All Young Animal titles (except Doom Patrol) were placed on hiatus after 12 issues. In early 2018, DC published the five-issue crossover story Milk Wars featuring both Young Animal characters (including Mother Panic) and more traditional DC Universe characters including the Justice League.

Mother Panic was relaunched in May 2018 with a new first issue and given the subtitle Gotham A.D. Unlike the first series, the second volume is set in a dystopian future where masked vigilantes are outlawed, Batman having abandoned Gotham. Gotham A.D. ended after six issues in August the same year.

== Fictional character biography ==

Violet Paige is a controversial, bisexual celebutante in Gotham City who was tortured and cybernetically-enhanced by a secret organisation in her youth, becoming the vigilante Mother Panic to get revenge.

== Powers and abilities ==
Due to being experimented on at the Gather House, Violet received cybernetic implants. These give her superhuman strength, capable of bending and breaking steel and leaving craters in concrete.
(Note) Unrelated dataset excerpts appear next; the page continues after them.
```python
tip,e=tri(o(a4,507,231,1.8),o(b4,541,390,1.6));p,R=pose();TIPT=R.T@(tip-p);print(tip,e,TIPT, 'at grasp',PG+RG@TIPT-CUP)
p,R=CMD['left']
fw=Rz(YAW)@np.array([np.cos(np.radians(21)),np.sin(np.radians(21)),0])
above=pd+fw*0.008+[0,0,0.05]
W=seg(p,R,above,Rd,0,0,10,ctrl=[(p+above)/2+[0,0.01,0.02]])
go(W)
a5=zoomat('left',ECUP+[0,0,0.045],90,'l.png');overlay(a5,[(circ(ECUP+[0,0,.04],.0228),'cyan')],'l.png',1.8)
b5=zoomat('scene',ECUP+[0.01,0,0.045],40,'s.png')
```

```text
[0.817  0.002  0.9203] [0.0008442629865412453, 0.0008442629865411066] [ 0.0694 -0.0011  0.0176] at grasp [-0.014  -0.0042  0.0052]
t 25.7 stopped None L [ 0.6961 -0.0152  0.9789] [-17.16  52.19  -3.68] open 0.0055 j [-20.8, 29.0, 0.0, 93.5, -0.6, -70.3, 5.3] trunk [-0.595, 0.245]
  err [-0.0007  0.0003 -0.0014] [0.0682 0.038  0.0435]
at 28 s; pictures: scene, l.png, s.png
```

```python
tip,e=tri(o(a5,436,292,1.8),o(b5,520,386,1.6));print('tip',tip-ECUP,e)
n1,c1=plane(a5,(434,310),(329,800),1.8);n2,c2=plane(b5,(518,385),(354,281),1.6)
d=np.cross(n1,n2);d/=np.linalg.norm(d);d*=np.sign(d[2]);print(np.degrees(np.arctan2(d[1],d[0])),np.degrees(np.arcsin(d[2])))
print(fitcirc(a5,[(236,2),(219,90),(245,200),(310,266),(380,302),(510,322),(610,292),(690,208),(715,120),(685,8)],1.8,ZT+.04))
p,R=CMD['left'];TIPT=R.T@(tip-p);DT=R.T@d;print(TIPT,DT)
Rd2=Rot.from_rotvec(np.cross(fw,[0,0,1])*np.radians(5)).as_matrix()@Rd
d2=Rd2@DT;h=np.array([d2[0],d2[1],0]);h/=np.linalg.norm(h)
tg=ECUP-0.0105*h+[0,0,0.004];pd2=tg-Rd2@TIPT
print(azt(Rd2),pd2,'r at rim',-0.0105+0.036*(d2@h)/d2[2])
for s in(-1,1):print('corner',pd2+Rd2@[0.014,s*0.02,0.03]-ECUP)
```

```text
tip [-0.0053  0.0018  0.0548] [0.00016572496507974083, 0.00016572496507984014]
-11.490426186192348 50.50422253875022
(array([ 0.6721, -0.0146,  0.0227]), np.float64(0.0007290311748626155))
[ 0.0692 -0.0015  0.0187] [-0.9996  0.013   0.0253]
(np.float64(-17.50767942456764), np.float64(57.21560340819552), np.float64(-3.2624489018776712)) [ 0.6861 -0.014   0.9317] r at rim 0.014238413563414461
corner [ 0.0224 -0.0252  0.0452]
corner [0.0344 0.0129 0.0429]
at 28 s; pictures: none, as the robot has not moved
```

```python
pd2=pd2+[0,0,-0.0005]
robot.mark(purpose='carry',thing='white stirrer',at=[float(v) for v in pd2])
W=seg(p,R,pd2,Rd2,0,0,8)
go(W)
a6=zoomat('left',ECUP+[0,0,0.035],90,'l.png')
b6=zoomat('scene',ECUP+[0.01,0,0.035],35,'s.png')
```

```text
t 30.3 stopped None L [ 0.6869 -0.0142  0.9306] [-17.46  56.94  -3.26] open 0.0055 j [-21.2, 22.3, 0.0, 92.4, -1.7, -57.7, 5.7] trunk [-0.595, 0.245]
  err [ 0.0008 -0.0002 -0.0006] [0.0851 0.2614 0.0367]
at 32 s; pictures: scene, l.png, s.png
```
These cybernetics are prone to malfunction, however, leaving Violet in extreme pain and unable to move until she can receive surgery.

Aside from her cybernetics, Violet is a capable fighter, being trained in martial arts and fencing.

== Collected editions ==

| # | Title | Material collected | Pages | Publication date | ISBN |
| 1 | A Work in Progress | Mother Panic #1-6 | 176 | June 20, 2017 | ISBN 978-1-4012-7111-4 |
| 2 | Under Her Skin | Mother Panic #7-12 | 168 | February 27, 2018 | ISBN 978-1-4012-8615-6 |
Gotham A.D.
| 1 | Gotham A.D. | Mother Panic: Gotham A.D. #1-6 | 168 | November 13, 2018 | ISBN 978-1-4012-8100-7 |

== Other versions ==
In the possible future of Gotham A.D., Violet was thought to be dead after the Gather House burned down, but she was revealed to be held prisoner by the Collective.

In the possible future of Future State, the Mother Panic identity has been changed to Hunter Panic, being used by a woman named Jodi Edwards. Hunter Panic is a Mask Hunter in Gotham City for the Magistrate, who fights Harley Quinn and Punchline.

==Reception==
The original Mother Panic series has been generally well-received. On the review aggregator ComicBookRoundUp, it holds an average rating on 7.8/10, based on 135 reviews. Reviewing the first issue for IGN, Jesse Schedeen called it the standout of the Young Animal lineup. He wrote that although it was set within Gotham City, Mother Panic felt distinctive from the Batman family and surreal.

Gotham A.D. was also well-received. It holds an average rating of 7.7/10 on ComicBookRoundUp, based on 45 reviews.